Book Unveils Masters Secret Techniques
London — Secret Knowledge, a new book by David Hockney, unveils the secret techniques of the masters of European art in a publication that only an artist could have conceived. The book was inspired by a drawing by Ingres that made the United Kingdom native suspicious that something strange was going on in the artist's technique. Each page builds on what reads like a detective novel, and the illustrations help support Hockney's theories. The author discovers that the amazing realism of the Flemish masters such as Vermeer , Rembrandt , Van Eyck , Holbein and Hals was achieved by the use of mirrors and lenses to copy with an almost photographic precision the images reflected. This discovery has taken scholars in the art world by surprise because it offers a new perspective into the history of art. 1
Note how the premise of the book is accepted as true without a word of caution or dissent. Words like alleged, theory, supposition, etc., are not included. Instead, we find words like secret techniques, unveil, discovers, was achieved, and so on. This distortion of the accomplishments of past artists and the rigorous means by which their accomplishments were achieved was a harmful, yet common occurrence during the 20th century. It apparently lingers into this century as well.

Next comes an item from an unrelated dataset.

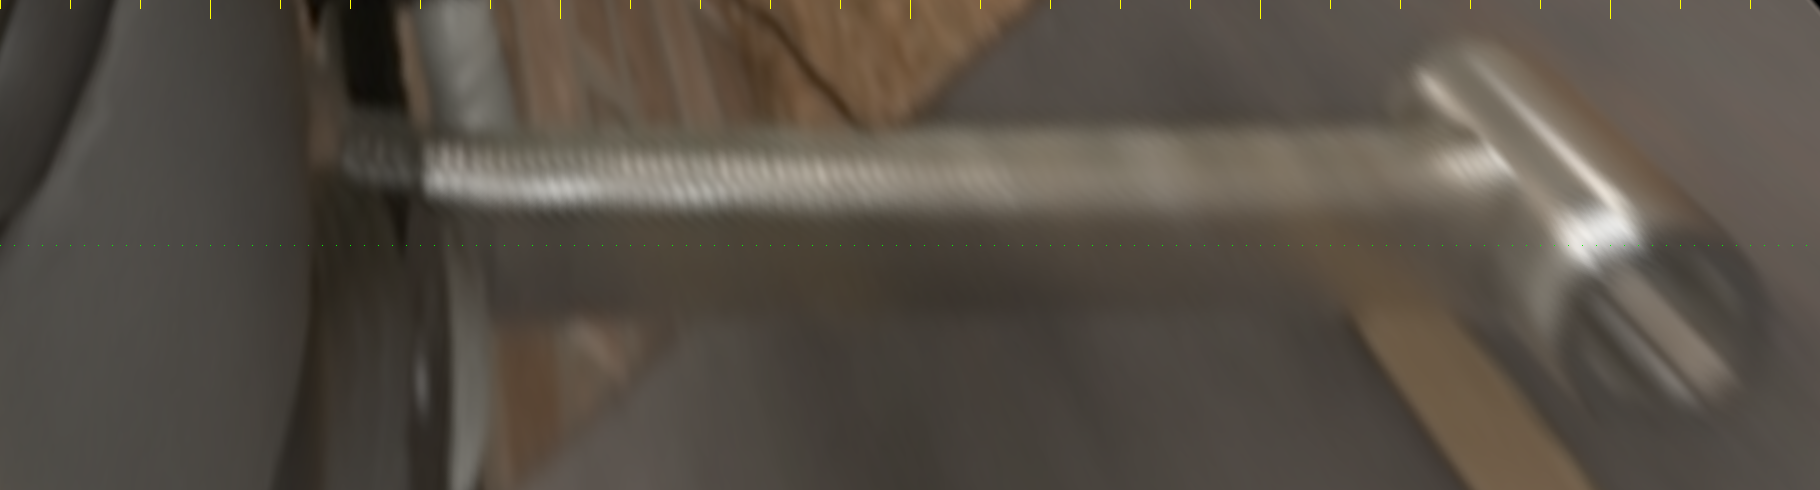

The sight-size method. A method of painting from life handed down from the Old Masters, as practised at Atelier Lack (c.1974).

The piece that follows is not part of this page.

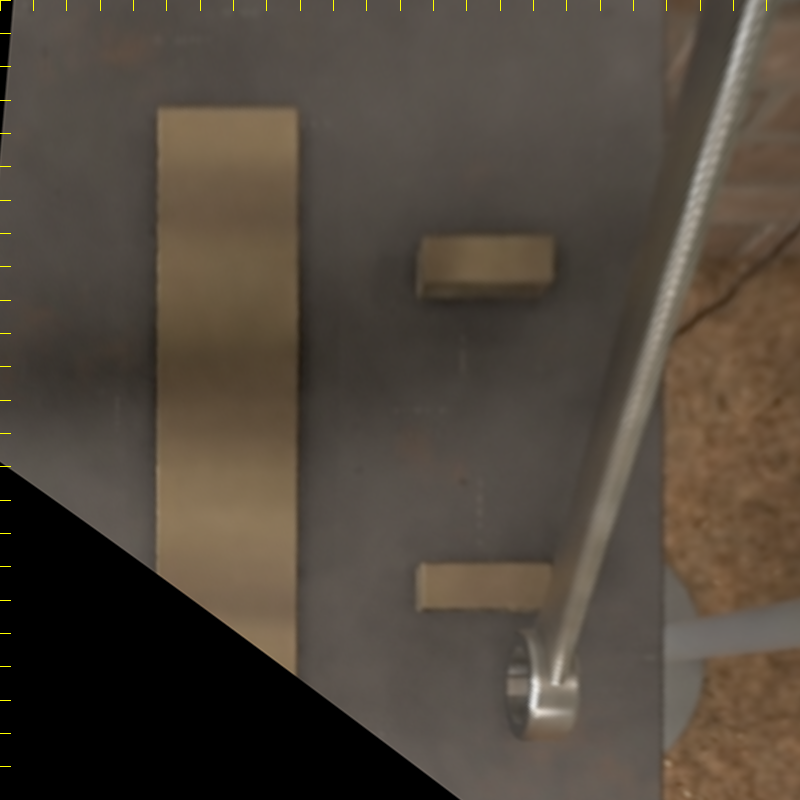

I discussed Hockney's New Yorker article with fellow artist Stephen Gjertson . We agreed that we should never dismiss allegations simply because we disagree, or would prefer not to deal with them, and that we would treat and analyze Hockney's thesis as a serious subject. However, it seemed to us that his entire thesis rested on his amazement that Ingres could draw masterfully and with a sure hand, in a manner that Hockney could not approximate by his own hand.

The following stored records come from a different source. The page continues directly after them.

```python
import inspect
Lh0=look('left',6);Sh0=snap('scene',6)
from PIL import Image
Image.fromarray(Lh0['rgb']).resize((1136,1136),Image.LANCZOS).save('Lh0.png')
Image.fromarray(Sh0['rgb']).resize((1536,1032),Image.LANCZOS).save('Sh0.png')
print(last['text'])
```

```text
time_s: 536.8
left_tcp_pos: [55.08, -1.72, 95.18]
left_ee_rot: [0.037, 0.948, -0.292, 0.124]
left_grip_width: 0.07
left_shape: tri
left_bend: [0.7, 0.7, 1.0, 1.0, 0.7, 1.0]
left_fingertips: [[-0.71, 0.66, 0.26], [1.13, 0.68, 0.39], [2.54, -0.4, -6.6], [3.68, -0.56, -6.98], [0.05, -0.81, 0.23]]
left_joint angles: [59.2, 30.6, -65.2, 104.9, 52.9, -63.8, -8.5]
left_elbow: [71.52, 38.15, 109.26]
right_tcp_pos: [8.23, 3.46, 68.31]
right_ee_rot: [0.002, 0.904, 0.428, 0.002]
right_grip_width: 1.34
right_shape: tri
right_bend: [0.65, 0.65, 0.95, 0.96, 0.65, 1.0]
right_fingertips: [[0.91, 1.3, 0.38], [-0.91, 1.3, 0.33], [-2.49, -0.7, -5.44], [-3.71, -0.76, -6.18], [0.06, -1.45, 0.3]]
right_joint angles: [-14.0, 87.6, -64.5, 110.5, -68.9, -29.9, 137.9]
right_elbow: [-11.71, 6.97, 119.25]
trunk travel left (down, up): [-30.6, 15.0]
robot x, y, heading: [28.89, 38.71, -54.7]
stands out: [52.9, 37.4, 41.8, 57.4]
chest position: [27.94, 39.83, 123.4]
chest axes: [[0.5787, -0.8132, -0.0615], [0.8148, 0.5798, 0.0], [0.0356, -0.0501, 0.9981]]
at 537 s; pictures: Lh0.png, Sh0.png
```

Unfortunately for Hockney, John Walsh, director of the Getty Museum, and "long time admirer of Hockney", stated the obvious in the article itself. Walsh said, "I fear David may well find himself sailing against the wind. For before the seventeenth century, where's the evidence? Where's the testimony of sitters or other contemporaries, or the treatises of the artists themselves? We have vast inventories, often compiled for inheritance purposes at the time of artists deaths, every single brush accounted for- and where are all the lenses and other devices you'd expect to find listed, if David were right? Its pretty dicey."2
There is no historical evidence from sitters, contemporaries, or from the artists themselves to support Hockney's theory. Ingres himself spoke simply and unequivocally of his regard for drawing: "Drawing is the probity [integrity] of art."3 For Ingres, drawing constituted the very heart of great artistic expression. Those who have studied him know that he often wept at the end of the day because in his own opinion he was unable to successfully combine beautiful, naturalistic and accurate drawing with the ideal beauty of Raphael .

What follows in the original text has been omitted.